Le plus dur, cependant, réside dans l'alignement des objets. Le type d'objet fourni par une applet de commande doit correspondre aux types d'objets acceptés par l'applet de commande de réception. Le texte est un type d'objet très simple, donc si vous travaillez avec du texte, l'alignement des éléments est facile. D'autres objets ne sont pas si rudimentaires.

Comment le comprendre? Bienvenue dans l' get-memberapplet de commande. Si vous souhaitez connaître le type d'objet produit par une applet de commande, dirigez-le get-member. Par exemple, si vous essayez de comprendre les processus en cours d'exécution sur votre ordinateur et que vous avez réduit les options à l' get-processapplet de commande, voici comment découvrir ce que get-processproduit l' applet de commande:

get-process | get-member

L'exécution de cette commande produit une longue liste de propriétés et de méthodes pour get-process, mais au tout début de la liste, vous pouvez voir le type d'objet qui get-process crée:

TypeName: System.Diagnostics.Process

La capture d' écran ci - dessous vous indique également que get-processdes propriétés appelées Handles, Name, NPM, PM, SI, VMet WS.

Si vous souhaitez manipuler la sortie de get-processafin de pouvoir l'utiliser (au lieu d'afficher une longue liste de processus actifs sur le moniteur), vous devez trouver une autre applet de commande qui fonctionnera avec System.Diagnostics.Processcomme entrée. Pour trouver une applet de commande consentante, utilisez simplement… attendez… PowerShell:

get-command -Parametertype System.Diagnostics.Process

Cela produit une liste de toutes les applets de commande qui peuvent gérer System.Diagnostics.Process.

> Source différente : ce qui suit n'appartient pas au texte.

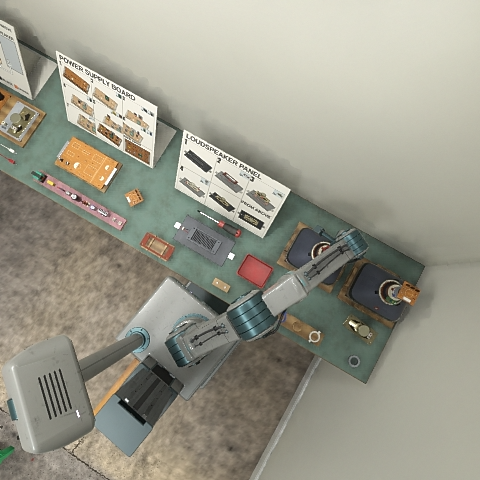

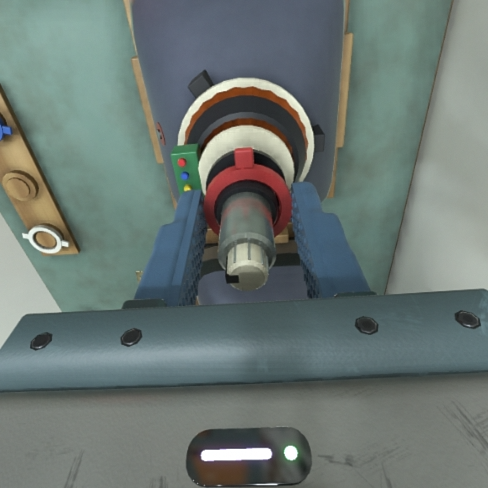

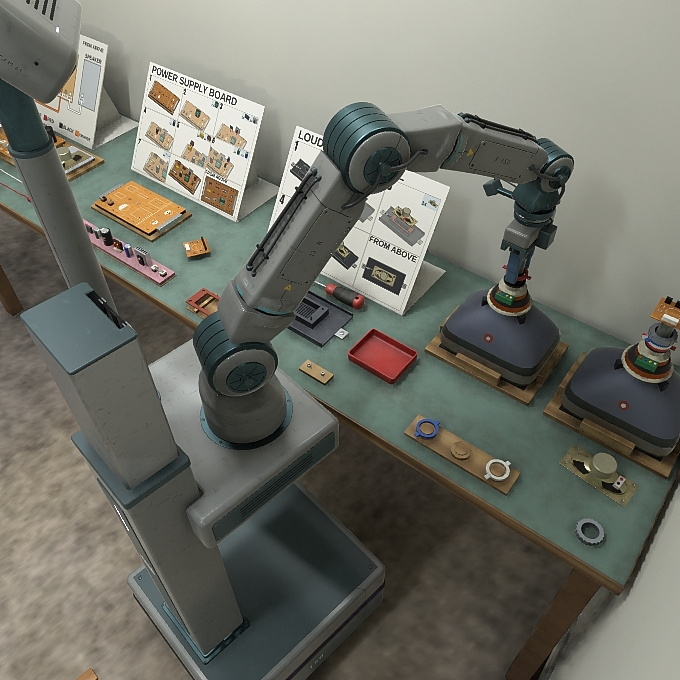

Certaines applets de commande sont connues pour accepter presque tous les types d'entrée. Chef d' entre eux: where-object. Peut-être déroutant, where-objectboucle sur chaque élément envoyé dans le pipeline, un par un, et applique les critères de sélection que vous demandez. Il y a un marqueur spécial appelé $_. qui vous permet de parcourir chaque élément du tube, un à la fois.

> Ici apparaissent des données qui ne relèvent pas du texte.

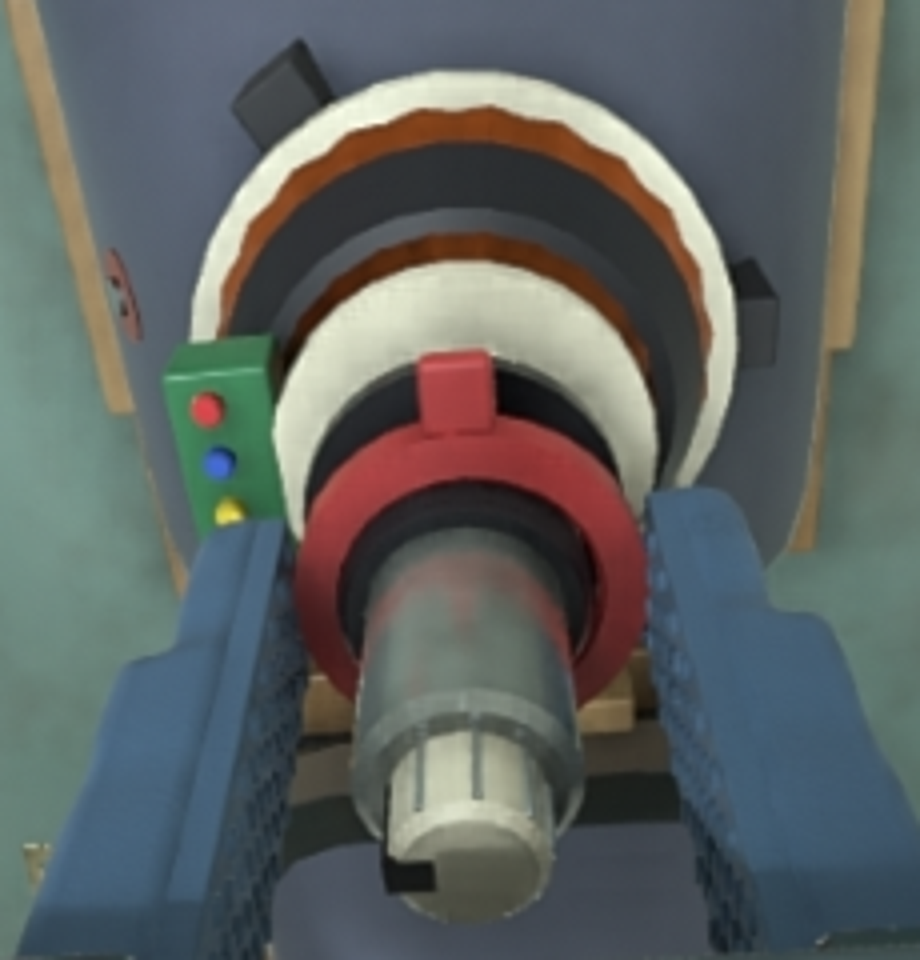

Supposons que vous vouliez créer une liste de tous les processus en cours d'exécution sur votre machine qui sont appelés « svchost» - dans PowerShell Speak, vous voulez faire correspondre une Namepropriété de  svchost. Essayez cette commande PowerShell:

get-process | where-object {$_.Name -eq “svchost”}

La where-objectcmdlet examine chaque System.Diagnostics.Processélément, compare le .Namede cet élément à « svchost»; si l'élément correspond, il est craché au bout du tuyau et tapé sur votre moniteur. Voir la capture d'écran.